东海郡的秋意总比别处来得烈些。才过了白露,风里就裹着碎冰似的凉意,刮在人脸上,像钝刀子割肉。周青把最后一缕麻线穿过针鼻,指尖冻得发僵,线尾在布面上打了个歪歪扭扭的结。她抬起头,望了眼窗棂外的天,铅灰色的云沉沉压着,像要把这低矮的茅草屋连同屋里的三个人,一起压进泥土里。
“嫂子,我渴。”
小姑子于兰的声音从里屋传来,带着未脱的稚气,却总裹着点说不清的不耐烦。周青应了声“就来”,把手里缝了一半的夹袄往竹筐里一放,起身去灶房舀水。水缸里的水只剩小半,水面浮着层细碎的冰碴,她舀起一勺,凑到嘴边试了试,凉得刺骨,又转身往灶膛里添了把柴,把水倒进破了个豁口的瓦罐里煨着。

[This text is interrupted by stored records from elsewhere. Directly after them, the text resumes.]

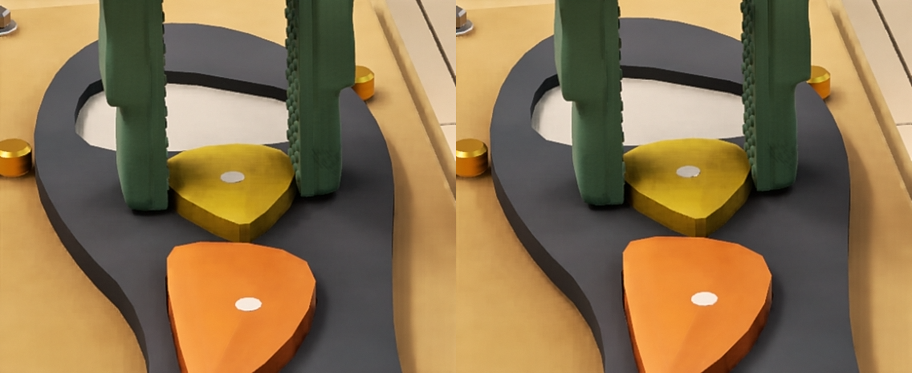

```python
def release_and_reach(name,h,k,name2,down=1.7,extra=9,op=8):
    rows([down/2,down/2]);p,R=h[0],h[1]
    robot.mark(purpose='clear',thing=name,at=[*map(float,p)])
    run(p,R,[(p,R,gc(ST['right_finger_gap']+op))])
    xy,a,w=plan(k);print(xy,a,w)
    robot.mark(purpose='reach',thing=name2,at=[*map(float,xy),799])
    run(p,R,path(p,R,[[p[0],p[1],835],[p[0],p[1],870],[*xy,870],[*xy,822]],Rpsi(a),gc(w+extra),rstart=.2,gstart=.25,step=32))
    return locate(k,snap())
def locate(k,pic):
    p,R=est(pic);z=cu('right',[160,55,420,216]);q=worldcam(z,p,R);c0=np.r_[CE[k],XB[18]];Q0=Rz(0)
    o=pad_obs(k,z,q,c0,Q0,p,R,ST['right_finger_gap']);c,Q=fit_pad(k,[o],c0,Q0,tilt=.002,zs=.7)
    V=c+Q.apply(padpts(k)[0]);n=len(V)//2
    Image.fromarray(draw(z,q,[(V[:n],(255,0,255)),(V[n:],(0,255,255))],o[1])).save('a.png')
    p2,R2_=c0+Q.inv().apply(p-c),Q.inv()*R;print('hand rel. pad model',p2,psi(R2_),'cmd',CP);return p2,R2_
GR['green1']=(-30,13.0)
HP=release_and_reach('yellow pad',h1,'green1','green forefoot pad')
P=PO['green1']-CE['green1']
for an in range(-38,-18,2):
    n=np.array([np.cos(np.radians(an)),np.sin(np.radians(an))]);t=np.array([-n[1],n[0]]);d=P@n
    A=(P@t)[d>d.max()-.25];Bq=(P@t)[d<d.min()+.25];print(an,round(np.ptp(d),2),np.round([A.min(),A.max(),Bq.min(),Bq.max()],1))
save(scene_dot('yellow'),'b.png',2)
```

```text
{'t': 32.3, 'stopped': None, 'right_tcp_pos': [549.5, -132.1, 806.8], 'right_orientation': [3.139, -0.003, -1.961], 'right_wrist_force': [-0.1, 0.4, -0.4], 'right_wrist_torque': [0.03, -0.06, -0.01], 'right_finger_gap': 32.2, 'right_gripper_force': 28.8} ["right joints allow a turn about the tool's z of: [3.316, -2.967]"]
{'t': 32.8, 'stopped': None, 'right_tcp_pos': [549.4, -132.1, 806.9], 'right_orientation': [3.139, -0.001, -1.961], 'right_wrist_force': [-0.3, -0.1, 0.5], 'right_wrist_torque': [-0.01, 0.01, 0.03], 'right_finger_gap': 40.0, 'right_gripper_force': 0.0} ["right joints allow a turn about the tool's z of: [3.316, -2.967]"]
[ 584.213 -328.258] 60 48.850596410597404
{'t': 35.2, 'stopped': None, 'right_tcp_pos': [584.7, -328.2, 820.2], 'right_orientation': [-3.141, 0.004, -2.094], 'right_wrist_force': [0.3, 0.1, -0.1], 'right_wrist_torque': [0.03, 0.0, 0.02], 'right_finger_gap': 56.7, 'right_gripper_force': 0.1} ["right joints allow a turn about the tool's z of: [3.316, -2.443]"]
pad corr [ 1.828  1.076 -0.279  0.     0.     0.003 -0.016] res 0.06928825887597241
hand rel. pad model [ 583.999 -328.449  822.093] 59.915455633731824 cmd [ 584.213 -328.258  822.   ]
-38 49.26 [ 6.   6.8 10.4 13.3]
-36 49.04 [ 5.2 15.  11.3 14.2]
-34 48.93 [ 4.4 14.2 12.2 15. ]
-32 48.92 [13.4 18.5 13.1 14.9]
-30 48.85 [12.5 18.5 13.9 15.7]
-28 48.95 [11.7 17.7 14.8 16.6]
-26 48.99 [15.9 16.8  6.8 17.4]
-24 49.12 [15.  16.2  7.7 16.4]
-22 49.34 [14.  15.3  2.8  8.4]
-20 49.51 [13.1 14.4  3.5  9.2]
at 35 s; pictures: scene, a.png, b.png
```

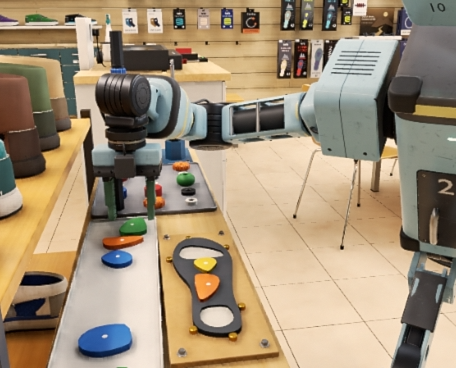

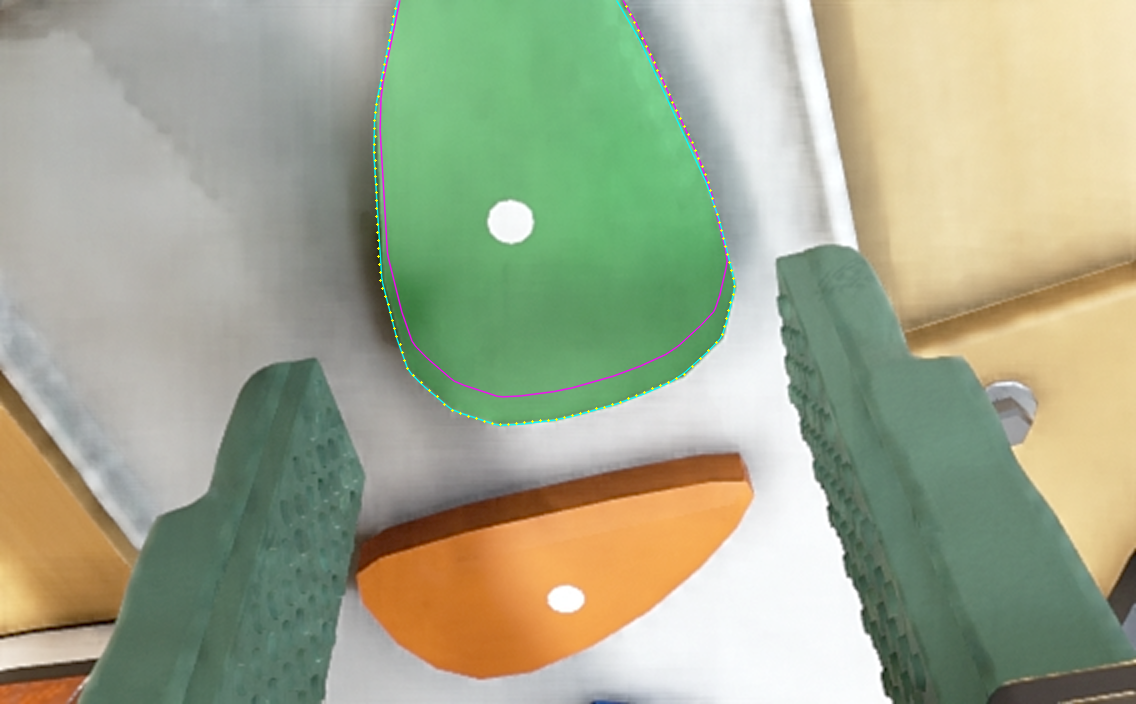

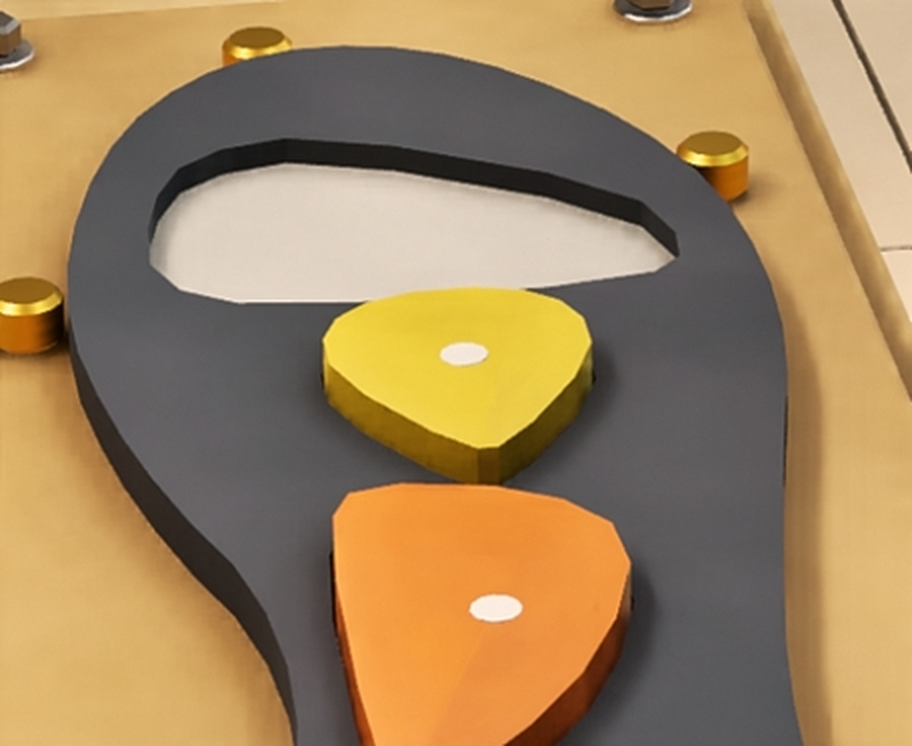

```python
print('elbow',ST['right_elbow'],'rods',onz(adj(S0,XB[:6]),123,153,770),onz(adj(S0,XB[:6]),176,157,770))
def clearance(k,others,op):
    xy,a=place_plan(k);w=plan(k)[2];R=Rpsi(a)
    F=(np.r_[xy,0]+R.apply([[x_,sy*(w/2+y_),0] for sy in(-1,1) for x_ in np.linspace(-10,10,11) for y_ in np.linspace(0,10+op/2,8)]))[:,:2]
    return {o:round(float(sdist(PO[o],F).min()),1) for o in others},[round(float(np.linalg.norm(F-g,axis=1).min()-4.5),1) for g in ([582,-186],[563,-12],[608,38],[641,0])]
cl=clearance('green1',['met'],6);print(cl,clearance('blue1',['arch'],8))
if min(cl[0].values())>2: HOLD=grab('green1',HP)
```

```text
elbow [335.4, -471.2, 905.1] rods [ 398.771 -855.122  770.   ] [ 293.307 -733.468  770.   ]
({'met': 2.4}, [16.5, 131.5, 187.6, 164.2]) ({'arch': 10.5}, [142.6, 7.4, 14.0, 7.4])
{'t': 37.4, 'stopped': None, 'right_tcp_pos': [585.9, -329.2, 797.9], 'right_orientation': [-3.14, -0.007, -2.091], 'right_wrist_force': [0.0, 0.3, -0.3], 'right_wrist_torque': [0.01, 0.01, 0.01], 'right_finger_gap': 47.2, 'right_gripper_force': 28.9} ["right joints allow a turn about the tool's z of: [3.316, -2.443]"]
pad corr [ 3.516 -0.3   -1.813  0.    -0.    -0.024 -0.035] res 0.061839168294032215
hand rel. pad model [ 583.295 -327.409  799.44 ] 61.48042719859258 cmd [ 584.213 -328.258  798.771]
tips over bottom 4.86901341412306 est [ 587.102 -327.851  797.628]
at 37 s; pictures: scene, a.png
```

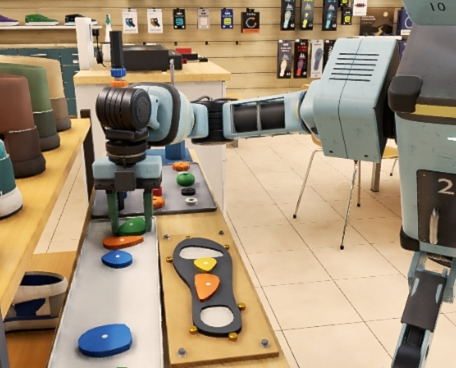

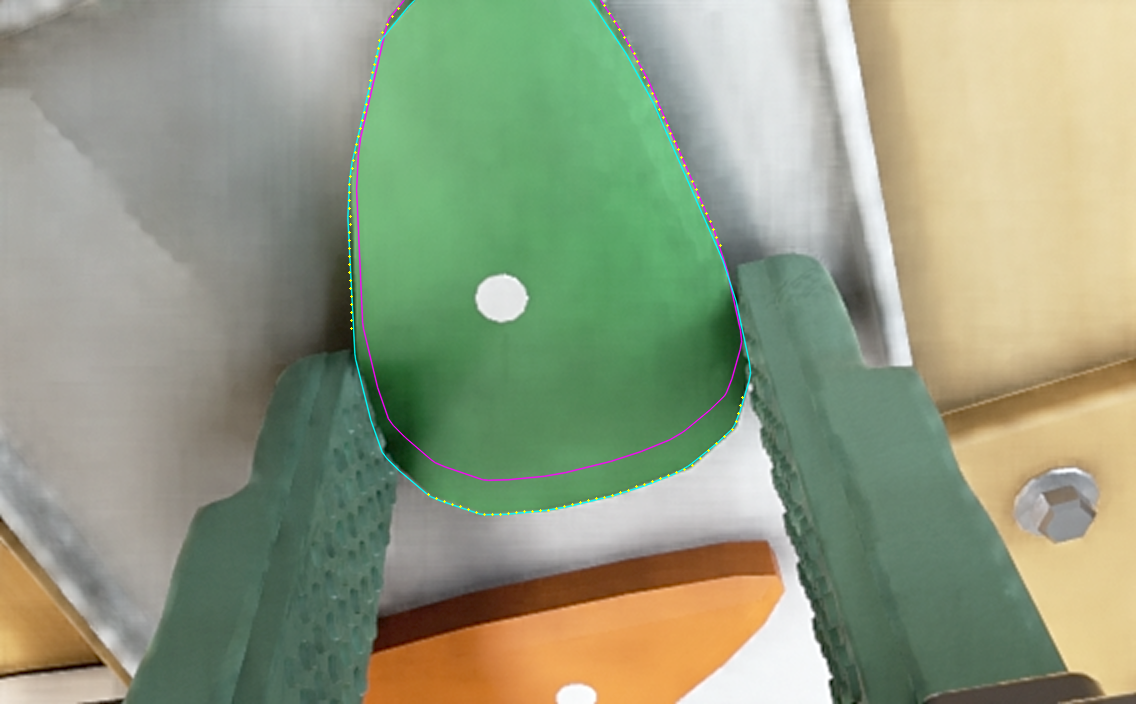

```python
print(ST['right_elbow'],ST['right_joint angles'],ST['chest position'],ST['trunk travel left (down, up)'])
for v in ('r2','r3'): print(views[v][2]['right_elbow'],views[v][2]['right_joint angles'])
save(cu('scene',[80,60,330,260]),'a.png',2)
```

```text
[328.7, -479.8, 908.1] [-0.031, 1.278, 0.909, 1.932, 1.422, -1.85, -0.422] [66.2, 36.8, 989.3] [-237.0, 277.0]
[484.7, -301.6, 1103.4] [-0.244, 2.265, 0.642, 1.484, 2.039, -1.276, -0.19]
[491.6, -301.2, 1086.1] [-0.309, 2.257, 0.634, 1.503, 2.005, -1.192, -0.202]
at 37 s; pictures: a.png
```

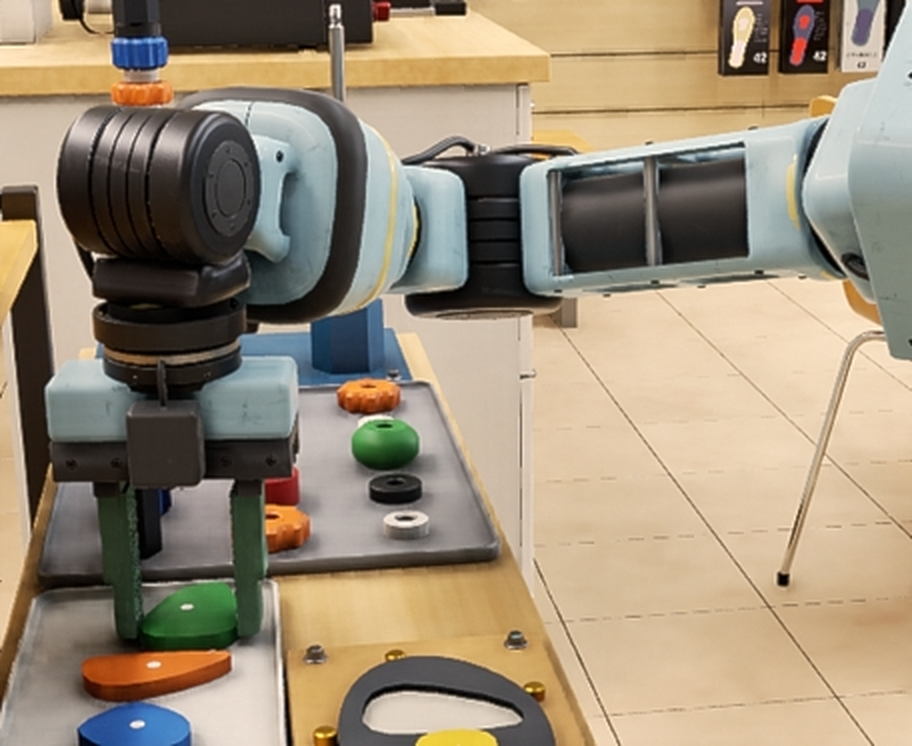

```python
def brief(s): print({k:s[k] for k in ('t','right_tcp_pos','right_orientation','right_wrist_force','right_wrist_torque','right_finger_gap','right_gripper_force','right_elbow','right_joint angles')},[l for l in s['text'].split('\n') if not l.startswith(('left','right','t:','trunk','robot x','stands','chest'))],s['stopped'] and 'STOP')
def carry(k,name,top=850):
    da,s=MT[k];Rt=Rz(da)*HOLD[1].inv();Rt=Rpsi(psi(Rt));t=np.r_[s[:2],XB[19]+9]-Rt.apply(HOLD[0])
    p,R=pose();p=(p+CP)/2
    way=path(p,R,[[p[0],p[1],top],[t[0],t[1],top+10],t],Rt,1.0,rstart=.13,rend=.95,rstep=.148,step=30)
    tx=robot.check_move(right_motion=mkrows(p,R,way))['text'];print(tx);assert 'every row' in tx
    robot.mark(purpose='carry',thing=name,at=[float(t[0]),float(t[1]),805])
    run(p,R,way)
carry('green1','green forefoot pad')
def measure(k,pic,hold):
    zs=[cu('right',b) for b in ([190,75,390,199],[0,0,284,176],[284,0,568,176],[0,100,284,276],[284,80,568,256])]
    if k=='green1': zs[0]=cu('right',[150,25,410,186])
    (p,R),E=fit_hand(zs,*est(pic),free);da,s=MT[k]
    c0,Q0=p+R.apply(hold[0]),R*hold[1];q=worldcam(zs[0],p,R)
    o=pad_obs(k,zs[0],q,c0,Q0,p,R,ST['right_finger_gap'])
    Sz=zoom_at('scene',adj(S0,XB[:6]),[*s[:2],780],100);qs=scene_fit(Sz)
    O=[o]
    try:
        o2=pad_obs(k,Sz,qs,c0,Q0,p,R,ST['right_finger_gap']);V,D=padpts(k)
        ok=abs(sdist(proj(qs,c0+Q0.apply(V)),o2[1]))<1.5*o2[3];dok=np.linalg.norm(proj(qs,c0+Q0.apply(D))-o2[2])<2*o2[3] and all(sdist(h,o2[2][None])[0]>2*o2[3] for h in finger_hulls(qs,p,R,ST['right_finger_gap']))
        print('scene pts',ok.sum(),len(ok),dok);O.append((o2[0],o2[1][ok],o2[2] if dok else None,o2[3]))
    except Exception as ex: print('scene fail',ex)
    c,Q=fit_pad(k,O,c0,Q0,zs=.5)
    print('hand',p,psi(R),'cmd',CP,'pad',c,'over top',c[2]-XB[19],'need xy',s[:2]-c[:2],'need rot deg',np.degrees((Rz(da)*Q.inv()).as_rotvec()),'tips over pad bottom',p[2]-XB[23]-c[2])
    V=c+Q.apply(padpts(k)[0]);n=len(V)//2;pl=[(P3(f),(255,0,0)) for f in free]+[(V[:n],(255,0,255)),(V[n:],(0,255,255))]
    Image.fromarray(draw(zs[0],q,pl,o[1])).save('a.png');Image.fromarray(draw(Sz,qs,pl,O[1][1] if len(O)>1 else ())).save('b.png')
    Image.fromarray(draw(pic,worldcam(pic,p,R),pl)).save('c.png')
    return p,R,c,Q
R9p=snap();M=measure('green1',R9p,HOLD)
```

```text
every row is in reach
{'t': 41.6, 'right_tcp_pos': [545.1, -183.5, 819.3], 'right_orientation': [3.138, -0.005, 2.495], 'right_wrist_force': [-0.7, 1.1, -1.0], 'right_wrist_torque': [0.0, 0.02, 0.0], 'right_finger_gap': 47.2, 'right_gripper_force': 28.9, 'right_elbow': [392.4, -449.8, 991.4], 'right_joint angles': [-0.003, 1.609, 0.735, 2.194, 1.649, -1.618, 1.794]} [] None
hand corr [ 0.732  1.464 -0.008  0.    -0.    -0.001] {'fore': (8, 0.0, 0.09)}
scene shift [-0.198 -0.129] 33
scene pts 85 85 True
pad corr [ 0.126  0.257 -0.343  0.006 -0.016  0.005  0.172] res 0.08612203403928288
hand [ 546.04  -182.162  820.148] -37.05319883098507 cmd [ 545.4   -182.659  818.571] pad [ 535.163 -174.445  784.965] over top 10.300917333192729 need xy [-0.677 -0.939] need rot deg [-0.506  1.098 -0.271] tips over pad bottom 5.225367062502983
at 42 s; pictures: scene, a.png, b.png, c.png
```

火光舔着柴禾,噼啪声里,映出她清瘦的侧脸。下颌线绷得紧,颧骨微微凸起,眼窝有些陷,唯有一双眼睛,在昏暗的光里亮得惊人,像浸在水里的黑曜石,只是那光里总蒙着层化不开的雾,看得久了,能让人心里发沉。
她嫁过来才两年,丈夫于明就没了。一场急病,从发热到咽气,不过三天。那天也是这样的阴天,于明攥着她的手,气若游丝地说:“青儿,娘和兰儿……就托付给你了。”她没哭,只是点头,指甲深深掐进掌心,血珠渗出来,和他渐渐冷下去的手贴在一起。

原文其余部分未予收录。